Masters Thesis

Problem

• Quadrotor dynamics are nonlinear and highly coupled, making attitude stabilisation fragile under disturbances and modelling errors

• Many control strategies demonstrate excellent nominal performance, but their robustness claims often collapse once disturbances, uncertainties or model nonlinearities are introduced

Why it matters

• Real-world autonomous flight rarely operates under nominal conditions.
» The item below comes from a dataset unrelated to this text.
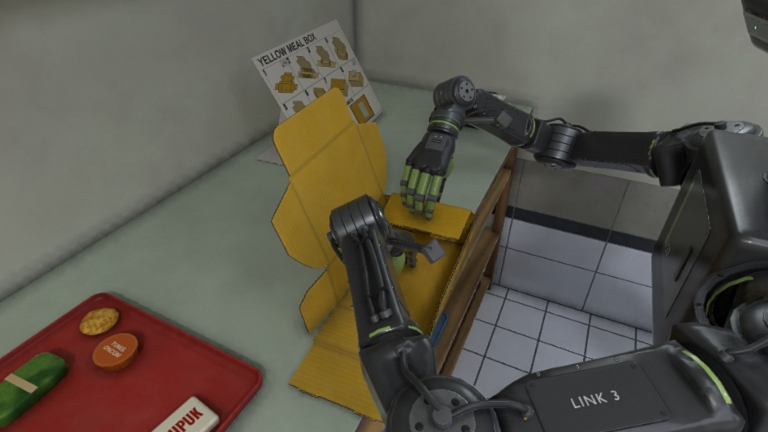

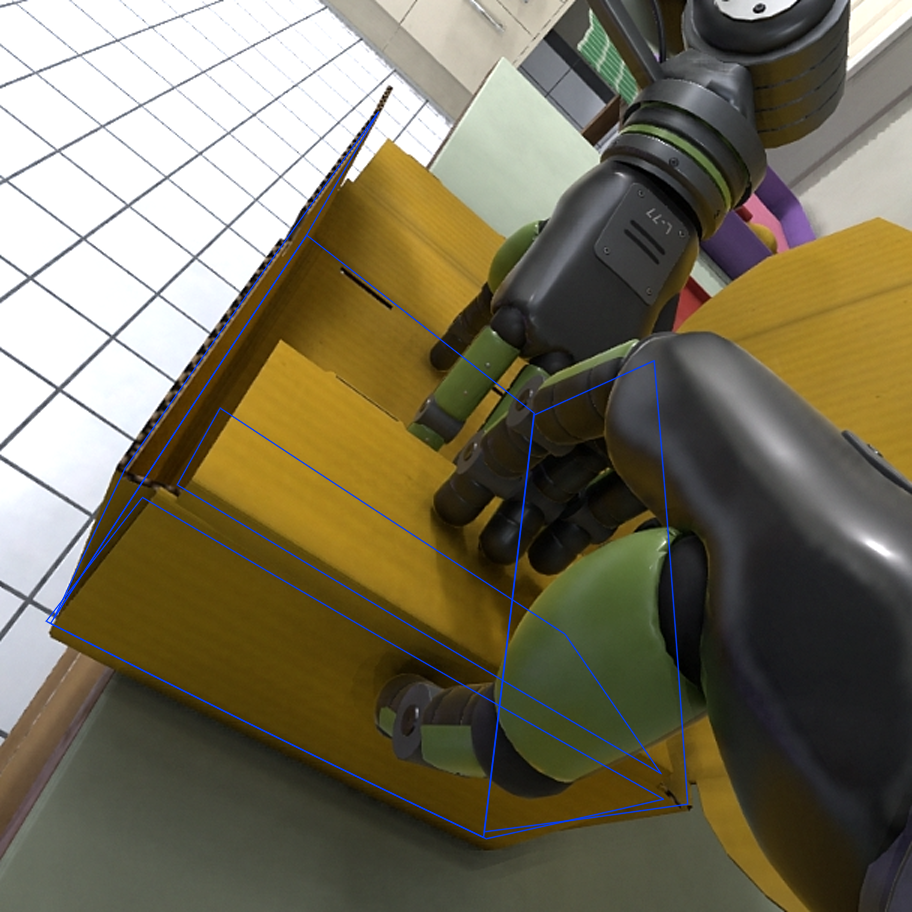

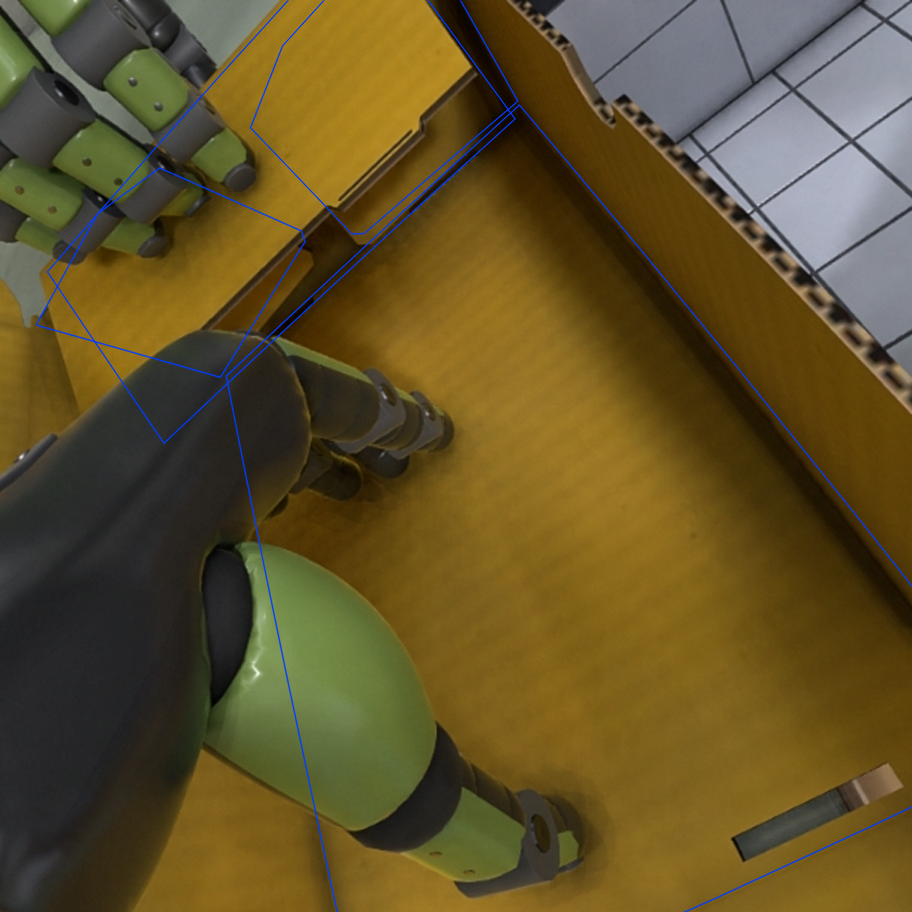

Wind, actuator imperfections, and parameter uncertainty are the norm, not the exception

• Controllers that fail gracefully in simulation but degrade sharply under disturbance pose safety and reliability risks in practical deployment

Approach

• Developed a full nonlinear attitude model and implemented multiple state-of-the-art nonlinear controllers spanning model-dependent and robustness-driven design philosophies

• Designed a controlled, like-for-like evaluation framework to isolate robustness effects by testing all controllers under identical nominal and disturbed conditions

Key Insight

• Nominal performance is easy; robustness is not

• Because Variable Structure Control enforces the desired dynamics through a discontinuous control law that dominates modelling uncertainty, disturbances are driven into the sliding manifold and rendered dynamically irrelevant to the closed-loop behaviour once sliding is established

• Controllers with explicit disturbance handling (ISMC, SMC) significantly outperform model-dependent methods when disturbances are present.

Result

• ISMC achieved the best disturbance rejection and zero steady-state error; feedback linearisation and backstepping degraded under disturbances.